At present, only Salvi and his paternal uncle, Bharatbhai Salvi, are involved in the intricate craft. One of his brothers is a doctor, another a civil engineer. He himself is an architect who quit his well-paying job in 2002 at the behest of his late father to continue with the family tradition.
Now all his hopes are pinned on his son, Vashisht Salvi, to pursue the craft, or it will be lost for ever, he says.
But why let it die? Why not train others to keep it alive? The master weaver says it’s all in the family and passed down from generation to generation. Further, Patan Patola has a rich tradition of using only imported Chinese mulberry silk and natural dyes, whereas those who earlier learnt the weaving techniques are passing off tacky locally sourced silk and using chemical dyes.
A full-length Patan Patola saree weighs just 450 grams and rest assured, anything that weighs more than 500 grams is a fake, Salvi says.
A Patan Patola can be handwashed, while a chemically dyed saree has to be dry cleaned. “A Patan Patola may tear over time, but it will never lose its colour,” he says showing a 200-year old saree which has retained its pristine resplendence.
What’s unique about Patan Patola?
The double ikat technique involves both warp and weft yarn resist dyed separately and woven on a slanted loom. At least two people are needed to work simultaneously and this would not be possible if a weaver works on the traditional loom.
It requires vivid imagination, precise calculations, undivided attention and patience to create a masterpiece, says Salvi.
Each square, line or pattern has to be perfect with no hazy edges. That makes a Patan Patola different from other ikats. The mulberry silk from China is durable and holds colours much better. And this double ikat is reversible, so it can be worn either way, Salvi explains.
4 monthsTime it takes to weave a double ikat sari
Though usually they use traditional patterns and motifs, some patterns are made only once in a weaver’s lifetime. You will have to shell out at least Rs500,000 for a double ikat Patan Patola saree that takes more than two and half years to make as no outside help is taken from scratch to finish. Plus, you have to travel all the way to Patan in Gujarat to buy one as it is not sold in any showroom or retail outlet.
Most double ikats take four to five months to weave, while a single ikat takes only 10 to 12 days, Salvi says.
That explains why it is worth more than gold ounce for ounce.
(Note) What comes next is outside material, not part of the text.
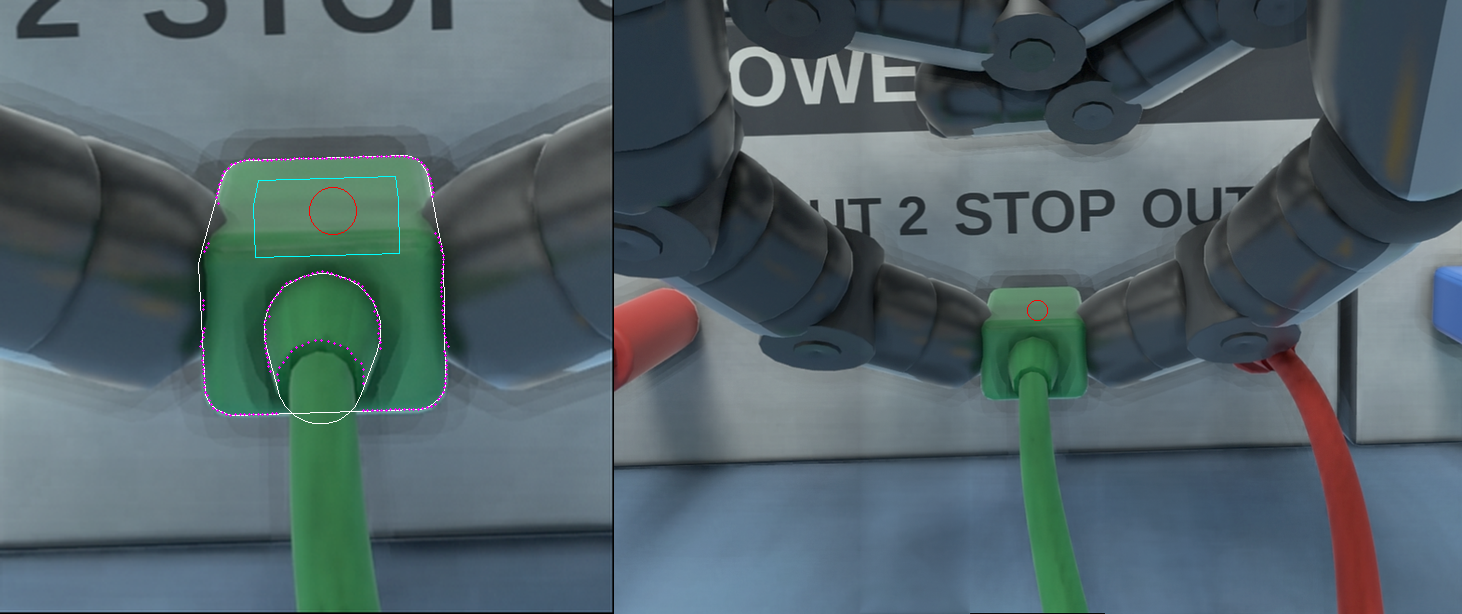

For example, in 1926, a Patan Patola was sold for Rs120 when the gold price then was just Rs5 a tola, Salvi informs.
Salvi, who has been involved in this craft since 2000, set up a museum dedicated to this weaving tradition in Patola that attracts enthusiasts and connoisseurs from India and abroad.
What are the traditional patterns/motifs used?
They have mostly remained the same for centuries, says Salvi, such as Pan Bhat (peepal leaf), Rudraksh Bhat (a dried seed from the Himalayas), Nari Kunjar (elephant), Navratan Bhat (nine gem stones), Popat Bhat (parrot).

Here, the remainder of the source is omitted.